Nothing. There was nothing.
But. . . . .
He could still feel the power, the heat of it temptingly within reach, but the desire for it was gone, drowned in sorrow.
He turned his head and saw nothing but gloom in shades of dark gray. But there was. . . . . a presence. A memory.
Obi-Wan.
Qui-Gon's random half-coherent thoughts stopped in confusion. The presence and the memory did not match, clashing in a headache-inducing double image. He floated in the dark, disconnected from anything, until the fragments settled, drifting downward into a familiar reality.

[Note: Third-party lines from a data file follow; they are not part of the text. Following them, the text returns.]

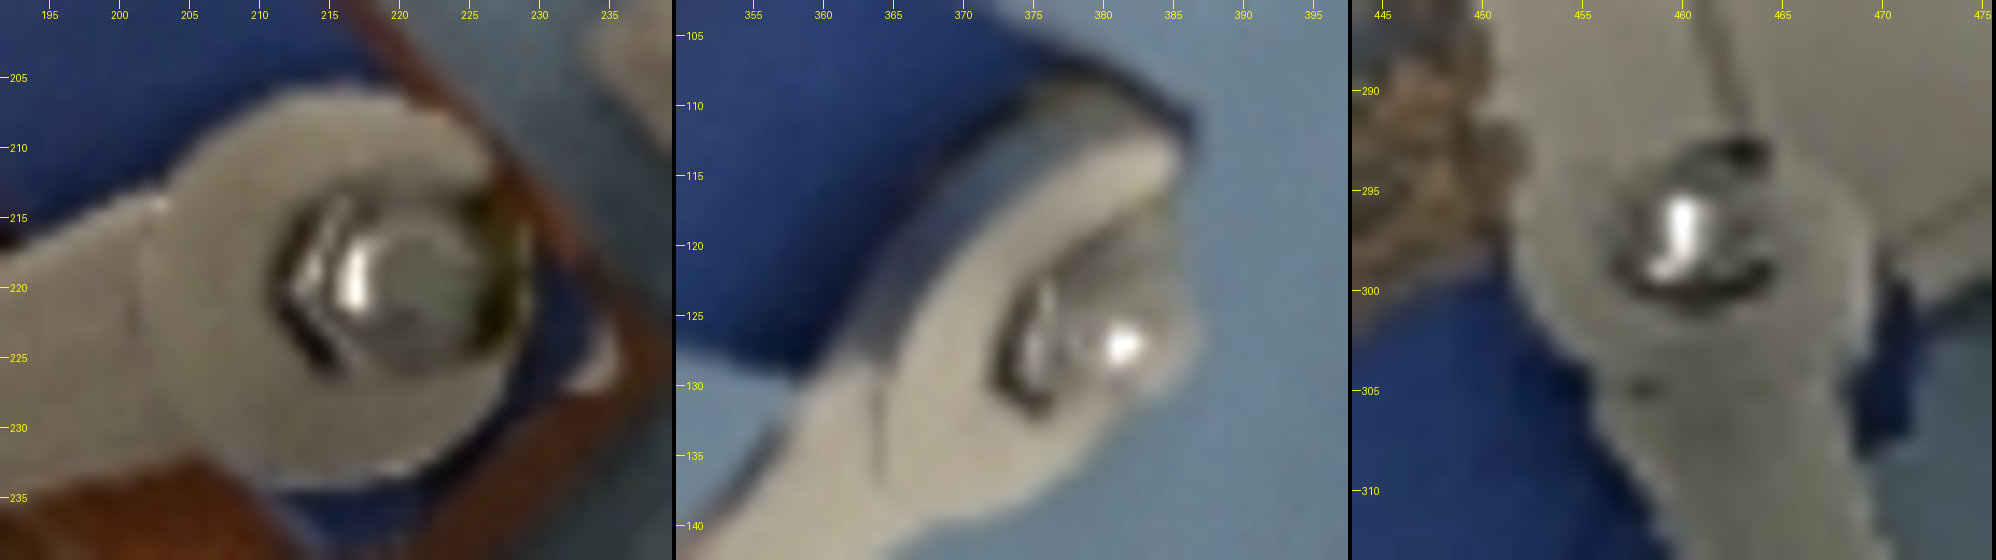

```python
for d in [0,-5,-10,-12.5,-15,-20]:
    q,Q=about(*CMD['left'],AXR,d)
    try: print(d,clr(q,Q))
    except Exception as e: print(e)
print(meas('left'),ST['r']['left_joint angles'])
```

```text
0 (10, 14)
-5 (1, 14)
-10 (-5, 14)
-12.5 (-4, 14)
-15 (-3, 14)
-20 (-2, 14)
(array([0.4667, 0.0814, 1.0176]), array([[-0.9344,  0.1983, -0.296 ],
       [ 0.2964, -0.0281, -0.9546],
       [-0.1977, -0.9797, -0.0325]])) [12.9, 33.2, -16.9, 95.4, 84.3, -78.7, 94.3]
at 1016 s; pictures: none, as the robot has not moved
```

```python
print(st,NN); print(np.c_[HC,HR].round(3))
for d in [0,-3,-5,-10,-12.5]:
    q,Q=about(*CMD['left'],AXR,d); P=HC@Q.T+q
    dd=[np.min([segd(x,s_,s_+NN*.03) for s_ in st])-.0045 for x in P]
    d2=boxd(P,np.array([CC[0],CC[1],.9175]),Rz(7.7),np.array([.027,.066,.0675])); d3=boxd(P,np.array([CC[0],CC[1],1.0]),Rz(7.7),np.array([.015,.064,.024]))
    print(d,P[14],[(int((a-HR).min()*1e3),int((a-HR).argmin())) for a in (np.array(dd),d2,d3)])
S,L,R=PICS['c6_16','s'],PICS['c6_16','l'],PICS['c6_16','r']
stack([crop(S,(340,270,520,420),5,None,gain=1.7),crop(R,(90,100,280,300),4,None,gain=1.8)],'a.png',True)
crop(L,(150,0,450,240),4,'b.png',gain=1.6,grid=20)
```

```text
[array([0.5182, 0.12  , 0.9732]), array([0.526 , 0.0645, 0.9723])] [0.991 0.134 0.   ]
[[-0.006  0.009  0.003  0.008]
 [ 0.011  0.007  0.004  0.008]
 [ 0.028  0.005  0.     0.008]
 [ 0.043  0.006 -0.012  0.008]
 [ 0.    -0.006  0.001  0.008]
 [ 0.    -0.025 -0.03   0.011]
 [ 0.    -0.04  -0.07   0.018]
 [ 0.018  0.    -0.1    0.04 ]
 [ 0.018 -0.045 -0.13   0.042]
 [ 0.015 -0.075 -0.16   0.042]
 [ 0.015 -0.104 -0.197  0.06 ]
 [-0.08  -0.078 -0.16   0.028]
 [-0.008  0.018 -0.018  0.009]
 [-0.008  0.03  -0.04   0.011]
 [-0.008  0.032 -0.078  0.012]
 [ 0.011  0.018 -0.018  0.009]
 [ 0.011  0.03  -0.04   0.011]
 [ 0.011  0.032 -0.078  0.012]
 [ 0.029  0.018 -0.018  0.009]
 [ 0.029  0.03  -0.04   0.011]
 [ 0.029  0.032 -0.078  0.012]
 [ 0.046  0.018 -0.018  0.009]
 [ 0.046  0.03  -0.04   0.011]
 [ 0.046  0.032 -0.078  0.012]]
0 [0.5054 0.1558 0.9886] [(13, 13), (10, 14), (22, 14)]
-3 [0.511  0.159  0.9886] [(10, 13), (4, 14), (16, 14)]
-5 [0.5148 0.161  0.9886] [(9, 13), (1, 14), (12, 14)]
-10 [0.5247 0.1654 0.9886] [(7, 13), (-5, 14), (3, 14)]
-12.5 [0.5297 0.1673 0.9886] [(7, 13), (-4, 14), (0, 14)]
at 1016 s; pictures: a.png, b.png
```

A soft pillow cradled his head. Under him. The curved dark ceiling above no longer seemed to be pressing in on him. And nearby, on the same sleeping surface. . . . .
Obi-Wan.
He only saw a dark outline, recognizable as a head, a familiar profile, and nothing more. But he saw his apprentice's presence like a blue after-image in the Force, quiescent but still pulsing with youth and life. Clear and distinct and familiar.
He slid his arm outward until his fingertips touched warm skin, Obi-Wan's hand.
Qui-Gon knew he was sick, but he would recover. He closed his eyes, a darker shade of dark against the persistent dizziness. It would pass.
In the Force, he could feel Obi-Wan's heart, and his own, beating together.